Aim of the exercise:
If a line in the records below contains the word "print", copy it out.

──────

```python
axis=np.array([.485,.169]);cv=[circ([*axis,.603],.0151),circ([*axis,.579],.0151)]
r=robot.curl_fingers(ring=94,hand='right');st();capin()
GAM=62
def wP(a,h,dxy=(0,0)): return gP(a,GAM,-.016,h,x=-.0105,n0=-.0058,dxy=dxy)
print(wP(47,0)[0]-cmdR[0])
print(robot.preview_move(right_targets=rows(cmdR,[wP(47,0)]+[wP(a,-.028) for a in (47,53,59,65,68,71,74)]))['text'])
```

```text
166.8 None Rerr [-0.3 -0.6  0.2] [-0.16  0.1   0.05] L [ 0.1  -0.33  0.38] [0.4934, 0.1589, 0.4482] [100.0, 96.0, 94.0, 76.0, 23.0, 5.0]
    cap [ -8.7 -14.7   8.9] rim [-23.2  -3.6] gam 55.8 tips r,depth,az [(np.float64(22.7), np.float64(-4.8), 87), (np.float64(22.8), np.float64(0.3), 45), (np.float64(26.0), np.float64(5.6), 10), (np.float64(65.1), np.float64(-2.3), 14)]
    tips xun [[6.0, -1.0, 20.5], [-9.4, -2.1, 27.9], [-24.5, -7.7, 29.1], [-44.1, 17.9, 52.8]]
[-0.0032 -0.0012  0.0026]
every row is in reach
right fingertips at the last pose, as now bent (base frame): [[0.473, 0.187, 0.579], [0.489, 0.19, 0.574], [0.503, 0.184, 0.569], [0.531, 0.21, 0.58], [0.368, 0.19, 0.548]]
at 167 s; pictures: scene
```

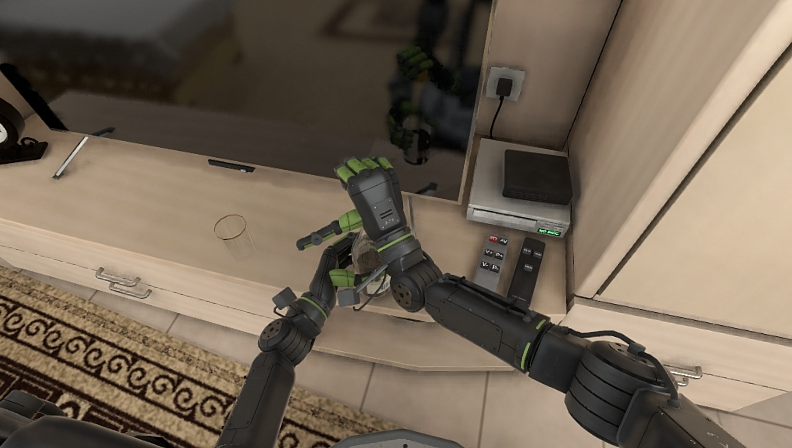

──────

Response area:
print(wP(47,0)[0]-cmdR[0])
print(robot.preview_move(right_targets=rows(cmdR,[wP(47,0)]+[wP(a,-.028) for a in (47,53,59,65,68,71,74)]))['text'])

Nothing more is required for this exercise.